MOUNTAIN IRON, MINN. – There’s only one political sign inside BG’s Bar and Grill on Minnesota’s Iron Range.
“WE SUPPORT UNION STEELWORKERS,” it reads behind the bar.
On that one thing, virtually everyone here agrees.
But in Mountain Iron, a sprawling mining town of 3,000 people, there’s a 50-50 chance neighbors are on opposite sides of the fence about the presidential election. In 2020, 881 people in the “Taconite Capital of the World” voted for Joe Biden, while 876 voted for Donald Trump.
A handful of sparsely populated Minnesota towns, townships and unincorporated areas saw a dead heat in 2020. In Denham, eight voted for Biden and eight for Trump; in Long Lost Lake Township, 19 voted for Biden and 19 for Trump. But of Minnesota cities with more than 250 people, Mountain Iron saw the closest vote margin in 2020, with Biden winning by two-tenths of a percentage point.
This place and its changing politics are a study in how — in Minnesota’s most evenly divided city in this evenly divided country — neighbors can set aside differences. People in Mountain Iron say they take a very Minnesota Nice approach to rancorous national politics: They simply don’t talk about it. Better to keep to themselves than upset the community’s apple cart.
Families here go back several generations; everyone knows everyone, and they know where neighbors align politically.
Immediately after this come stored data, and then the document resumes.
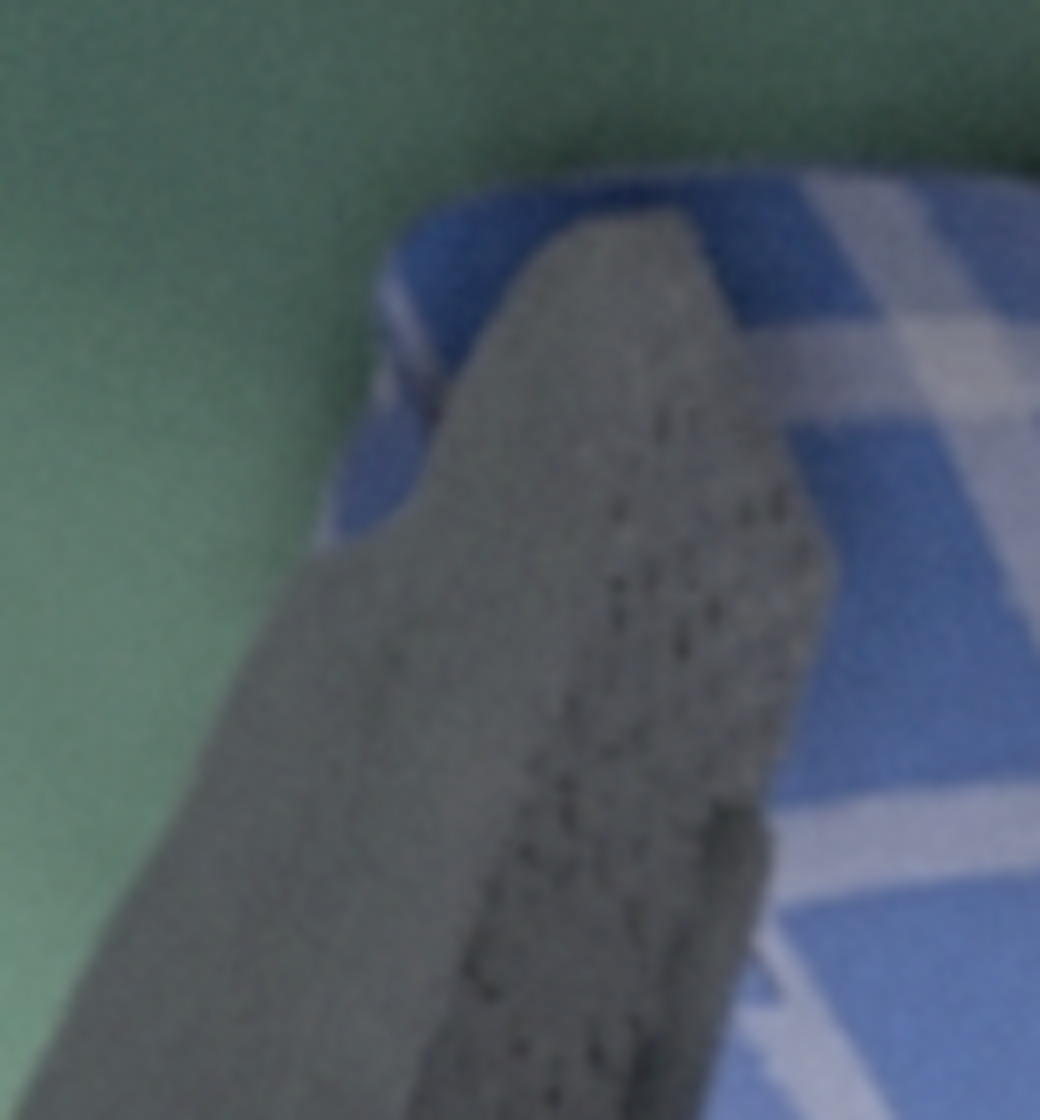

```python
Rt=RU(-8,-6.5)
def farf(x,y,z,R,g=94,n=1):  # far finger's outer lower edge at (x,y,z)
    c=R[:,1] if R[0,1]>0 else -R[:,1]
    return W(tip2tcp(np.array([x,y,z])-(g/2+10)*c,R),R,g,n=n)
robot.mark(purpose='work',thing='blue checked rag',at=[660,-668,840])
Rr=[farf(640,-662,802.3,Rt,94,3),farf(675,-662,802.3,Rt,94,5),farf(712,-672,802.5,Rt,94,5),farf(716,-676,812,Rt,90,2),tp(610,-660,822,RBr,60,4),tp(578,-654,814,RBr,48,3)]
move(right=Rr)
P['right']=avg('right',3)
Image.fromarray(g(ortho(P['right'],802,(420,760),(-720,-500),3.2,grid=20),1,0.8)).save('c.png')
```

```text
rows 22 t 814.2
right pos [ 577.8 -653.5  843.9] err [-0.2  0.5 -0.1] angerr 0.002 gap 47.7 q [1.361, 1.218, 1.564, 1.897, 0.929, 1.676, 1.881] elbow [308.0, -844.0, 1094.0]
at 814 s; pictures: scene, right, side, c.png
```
Political disputes, whether online or in person, breed further discontent. In small towns, anonymity is scarce, so political anger that flows freely online is often met with face-to-face interactions the next day. Many here have decided human connection matters more than intractable political discord.
In Mountain Iron — at 69 square miles the third-largest city in Minnesota by land area — few national political signs are on display weeks before an election. Yard signs for Kamala Harris and Donald Trump are far outnumbered by signs for a local roofing company still hard at work after a devastating June hailstorm. This election season seems more muted than last, locals say, whether from the receding of COVID chaos, a fed-up feeling toward divisiveness, or a sense that everyone’s already chosen sides.